Rochelle House is a Seattle based vocalist/ songwriter/ recording artist/ educator and social activist. After spending 20 years raising children exclusively, she now is an active member of Seattle’s Music Community. Her debut disc Dreams of Love, earned her a nomination for Earshot’s Golden Ear Awards, in the vocalist of the year category. Her second CD Water earned her nominations for both Vocalist of the Year, and Recording of the Year. Rochelle’s third CD Songs from a Bookmark, released in early 2014, is a group of songs, “written out in the garden when my four children were little, mostly during nap times. They are strange and kind of pretty songs. During that period I didn't have a piano and I only knew how to play the few chords on the guitar that my father had shown me when I was little. I was devoted to Joni Mitchell and under the spell of Springsteen's Nebraska while living surrounded the 80s music scene in Los Angeles. I was living completely in denial of the music theory and jazz music that I had loved so much before my children came along."

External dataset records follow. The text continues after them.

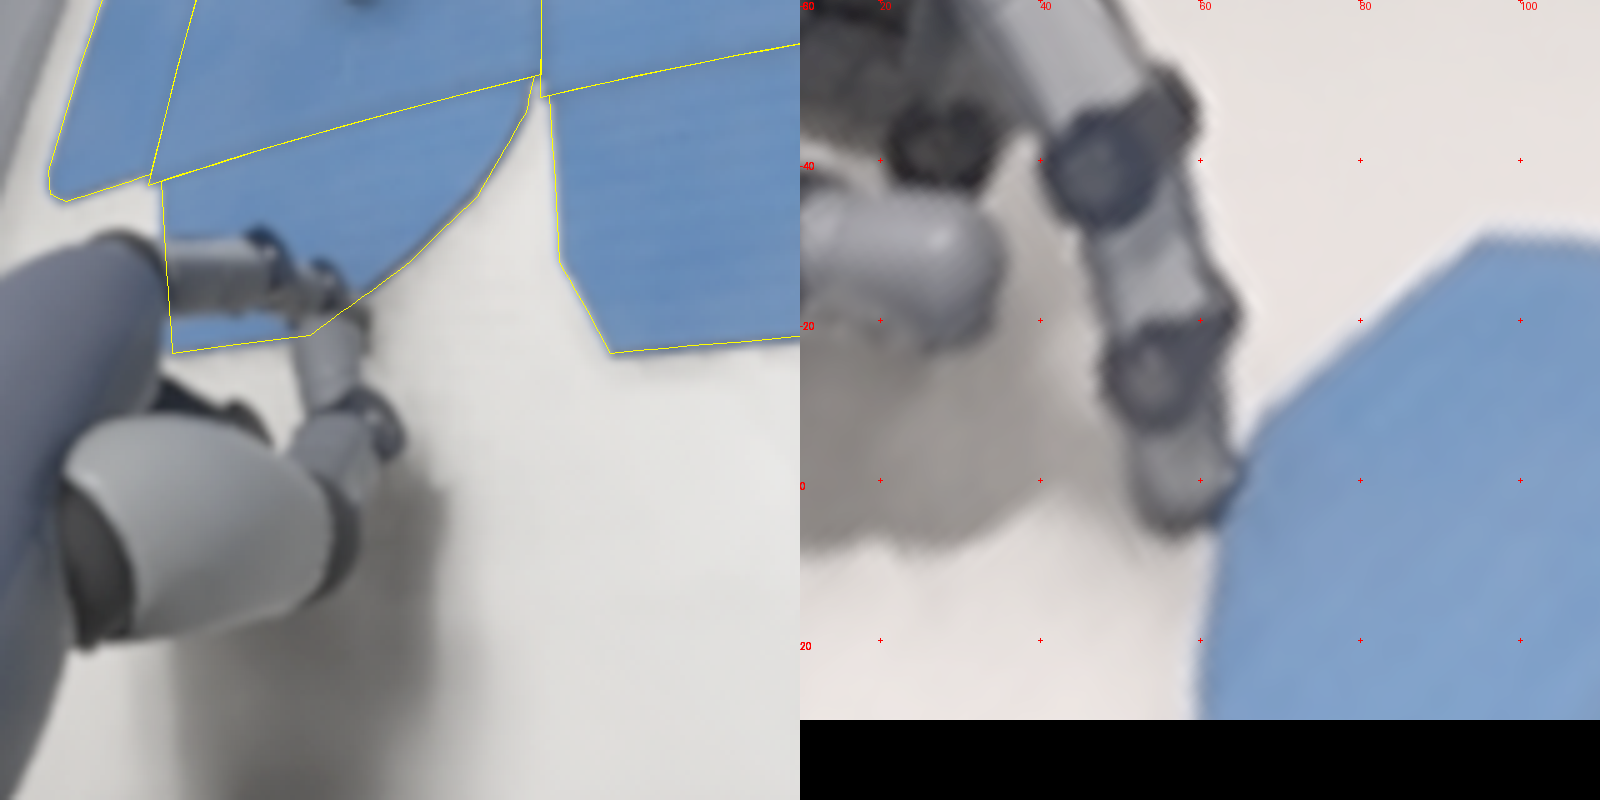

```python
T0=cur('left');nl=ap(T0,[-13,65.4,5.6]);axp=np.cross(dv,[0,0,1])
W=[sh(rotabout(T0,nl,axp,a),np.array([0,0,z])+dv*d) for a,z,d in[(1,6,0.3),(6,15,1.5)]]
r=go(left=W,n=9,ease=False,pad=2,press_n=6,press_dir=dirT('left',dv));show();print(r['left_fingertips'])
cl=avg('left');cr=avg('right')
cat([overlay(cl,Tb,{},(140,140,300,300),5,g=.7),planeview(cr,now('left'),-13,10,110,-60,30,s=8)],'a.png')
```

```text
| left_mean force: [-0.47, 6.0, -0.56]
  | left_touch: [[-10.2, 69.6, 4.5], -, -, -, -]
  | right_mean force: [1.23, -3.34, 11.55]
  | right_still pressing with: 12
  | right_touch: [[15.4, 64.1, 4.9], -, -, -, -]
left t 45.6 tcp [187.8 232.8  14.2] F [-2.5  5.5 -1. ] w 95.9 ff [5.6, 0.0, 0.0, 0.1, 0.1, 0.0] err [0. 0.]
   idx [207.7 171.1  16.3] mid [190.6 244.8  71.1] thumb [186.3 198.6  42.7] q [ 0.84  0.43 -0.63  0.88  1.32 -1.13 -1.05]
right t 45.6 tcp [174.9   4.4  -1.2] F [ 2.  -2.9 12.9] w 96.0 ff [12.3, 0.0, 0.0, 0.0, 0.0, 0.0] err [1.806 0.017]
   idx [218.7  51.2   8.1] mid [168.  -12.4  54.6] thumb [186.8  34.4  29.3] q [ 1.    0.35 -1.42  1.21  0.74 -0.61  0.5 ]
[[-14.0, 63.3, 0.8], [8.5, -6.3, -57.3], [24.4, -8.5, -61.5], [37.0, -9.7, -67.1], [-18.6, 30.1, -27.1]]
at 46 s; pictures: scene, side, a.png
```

Rochelle’s cross-genre musical compositions and performances have led to the creation of New House Orchestra - An ensemble of emerging musical genius. Composed of individuals whose genius lie not only in their ability to express themselves in the genre in which they were trained, but in their unique ability and willingness to create music that lies outside of genre and inside the present moment - with a joyful and careful abandon.
Rochelle is the Founder and Director of the Neighbor Children’s Choir which is free to the children of the neighborhood and welcomes children of all abilities to come together and sing.
Rochelle is combining her passion for music with her deeply felt responsibilities to the people of the world. As a student of anti-racism she is willing to look critically at herself and the institutions that she works with create the best possible experience for everyone.
She has a masters degree in Whole Systems Design which enhances her ability to conceive and design, with the understanding that there is possibility even in the most difficult moments. Devoted to creating an equitable education for all of our children, she sees the greatest role of the educator is to make sure that our students of color find a comfortable and intriguing environment in which to study, and be given the opportunity to learn the music of their ancestry, regardless of their families income.